One major signal to abortion rights activists who predicted restrictions on IVF was the long-standing push for policies that emphasize the belief of some conservatives that life begins at conception.

“This idea of fetal personhood has been a long-term goal in the anti-abortion movement,” Gibson said.

In the 1970s, in the wake of the Supreme Court’s Roe decision and as research into IVF was advancing, abortion opponents mounted a campaign to restrict research using embryos, despite recommendations from medical and ethics panels that some research should be permitted.

"To this day — we in this country — we do not allow the federal funding of research on human embryos if any embryo will be destroyed," said Margaret Marsh, a professor at Rutgers University and co-author of "The Pursuit of Parenthood: Reproductive Technology From Test-Tube Babies to Uterus Transplants."

"They had a fairly powerful impact on the way in which IVF developed in this country," she said.

So-called fetal personhood bills have been introduced in at least 14 states in the current legislative session, according to data from the Center for Reproductive Rights and the Guttmacher Institute.

Katie Daniel, state policy director for the anti-abortion group Susan B. Anthony Pro-Life America, applauded the Alabama decision and insisted that the group's position isn't anti-IVF, but rather that "fertility treatments need not carelessly or intentionally destroy the new life created."

But the vast majority of IVF procedures require the creation of multiple embryos, according to Barbara Collura, the president and CEO of RESOLVE: The National Infertility Association.

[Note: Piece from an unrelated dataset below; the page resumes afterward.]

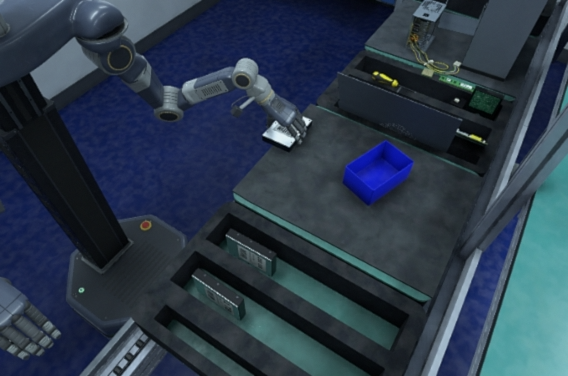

"If doctors and embryologists are forced to limit the number of embryos created, they are not giving their patient the best chance at achieving pregnancy. And this will no doubt increase the financial, physical and emotional burden of the patient," Collura said in a statement to NBC News.

A surge in abortion rights activism

Abortion rights groups saw a surge in support and activism in the wake of the Dobbs decision, and following the Alabama Supreme Court’s ruling last week, they expect support to rise again, particularly among those who have sought and used fertility treatments, not just among people on the left.

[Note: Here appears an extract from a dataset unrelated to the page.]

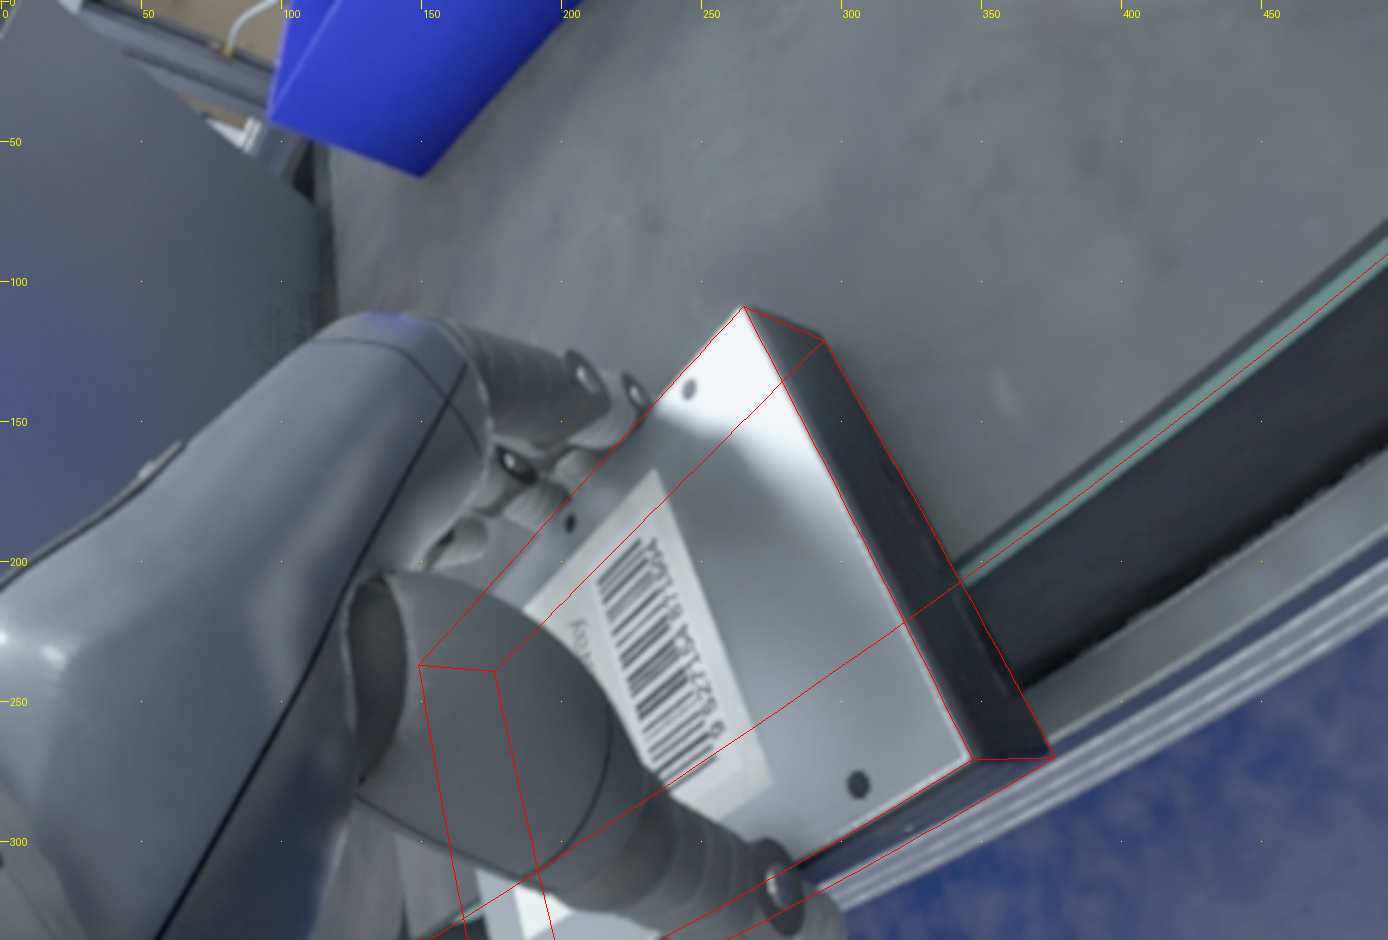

“Folks are fired up. Folks are really motivated and they’re terrified. And it’s not just women; it’s men and women. It’s so many people who have used, you know, reproductive technologies to build their families,” Timmaraju said, adding, “So, I do think it’s going to be a mobilizing moment.”

Infertility is an issue that bridges ideological gaps: Former Vice President Mike Pence and his wife Karen Pence underwent IVF and former South Carolina Gov. Nikki Haley, who is running for president, used fertility treatments (though not IVF).

“One in 6 people face infertility, and so making sure that we’re speaking about these issues that impact voters, that impact constituents,” Spain said, adding, “Really speaking up about these cases and reaching … a bipartisan audience [is important] because we know that that is who this impacts, it’s not just Democrats.”

Alexandra Marquez is a politics reporter for NBC News.